Chart 1: Growth of large CCS projects over time

Source: Analysis based on Global Carbon Capture and Storage Institute database[iii]

The picture gets even less promising looking at the types of projects that have been built.  The chart below shows the proportion of projects, measured by capture volume, in various categories.  The largest component by some distance is natural gas processing – removing the CO2 from natural gas before combustion – which accounts for over 60% of volumes.  This makes sense, as it is often a relatively low cost form of capture, and is often necessary to make  natural gas suitable for use.  However, it will clearly not be a major component of a low carbon energy system.  Much of the rest is chemicals production, including ethanol and fertiliser production.  These are helpful but inevitably small. There are just two moderate size power generation projects and two projects for hydrogen production, which is often considered important for decarbonising heat.

Furthermore, most of the projects separate out CO2 at relatively high concentrations or pressures.  This tends to be easier and cheaper than separating more dilute, lower pressure streams of CO2.  However it will not be typical of most applications if CCS is to become more widespread.

Chart 2:  Large CCS projects by type (including those under construction) 

Source: Analysis based on Global Carbon Capture and Storage Institute database

This slow growth of CCS has been accompanied by at least one spectacular failure, the Kemper County power generation project, which was abandoned after expenditure of several billion dollars.  Neither the circumstances of the development or the technology used on that particular plant were typical.  For example, the Saskpower’s project at Boundary Dam and Petra Nova’s Texas project have both successfully installed post combustion capture at power plants, rather than the gasification technologies used at Kemper County.  Nevertheless, the Kemper project’s failure is likely to act as a further deterrent to wider deployment of CCS in power generation.

There have been several reasons for the slow deployment of CCS.  Costs per tonne abated have remained high for most projects compared with prevailing carbon prices.  These high unit costs have combined with the large scale of projects to make the total costs of projects correspondingly large, with a single project typically having a cost in the billions of dollars.  This has in turn made it difficult to secure from governments the amount of financial support necessary to get more early projects to happen. Meanwhile the costs of other low carbon technologies, notably renewables, have fallen, making CCS appear relatively less attractive, especially in the power sector.

The difficulties of establishing CCS have led many to propose carbon capture and utilisation (CCU) as a way forward.  The idea is that if captured CO2 can be a useful product, this will give it a value and so improve project economics.  Already 80% by volume of CCS is CCU as it includes use of the CO2 for Enhanced Oil Recovery (EOR), with project economics supported by increased oil production.
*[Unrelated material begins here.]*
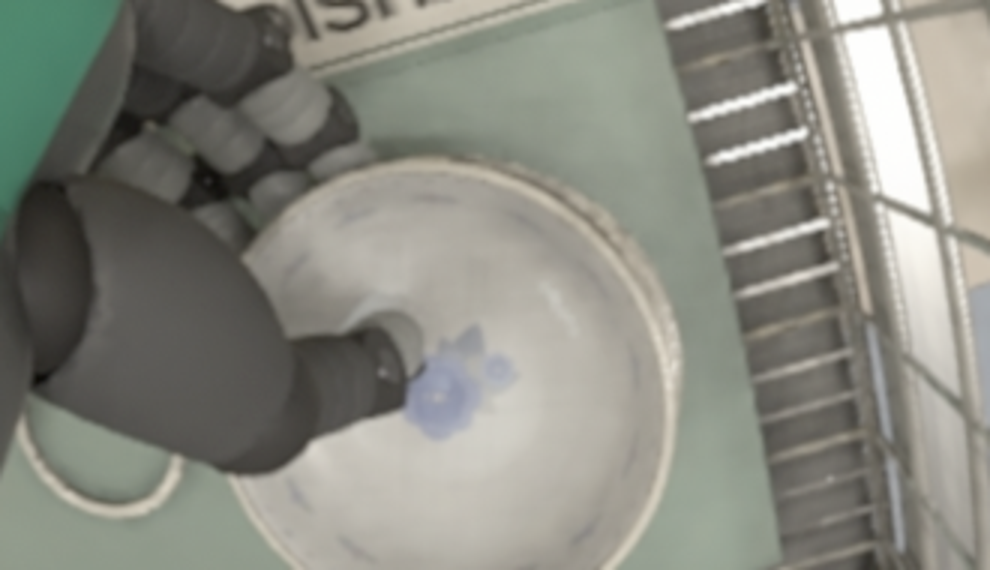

Various other uses for CO2 have been suggested.  Construction materials are a leading candidate with a number of research projects and start-up ventures in this area.  These are potentially substantial markets.  However the markets for CO2 in construction materials, while large in absolute terms, are small relative to global CO2 emissions, and there will be tough competition from other low carbon materials. For example, one study identified a market potential for CCU of less than two billion tonnes p.a. (excluding synthetic fuels) even on a highly optimistic scenario[iv], or around 5% of total CO2 emissions.  It is therefore difficult to be confident that CCU can make a substantial contribution to reducing global emissions, although it may play some role in getting more early carbon capture projects going, as it has done to date through EOR.

Despite their slow growth, CCS and CCU continue to look likely to have a necessary role in reducing some industrial emissions which are otherwise difficult to eliminate.  The development of CCS and CCU should be encouraged, including through higher carbon prices and dedicated support for early stage technological development.  As part of this it remains important that more projects CCS and CCU projects are built to achieve learning and cost reduction, and so support the beginnings of more rapid growth.  However in view of the lead times involved the scale of CCS looks likely to continue to be modest over the next couple of decades at least.

Adam Whitmore – 25th April 2018

[i] CO2 will generally be produced in making the energy necessary to run the capture process, compression of the CO2 for transport, and the rest of the transport and storage process.  This CO2 will be either emitted, which reduces the net gain from capture, or captured, in which case it is part of the total.  In either case the net savings compared with what would have been emitted to the atmosphere with no CCS are lower than the total captured.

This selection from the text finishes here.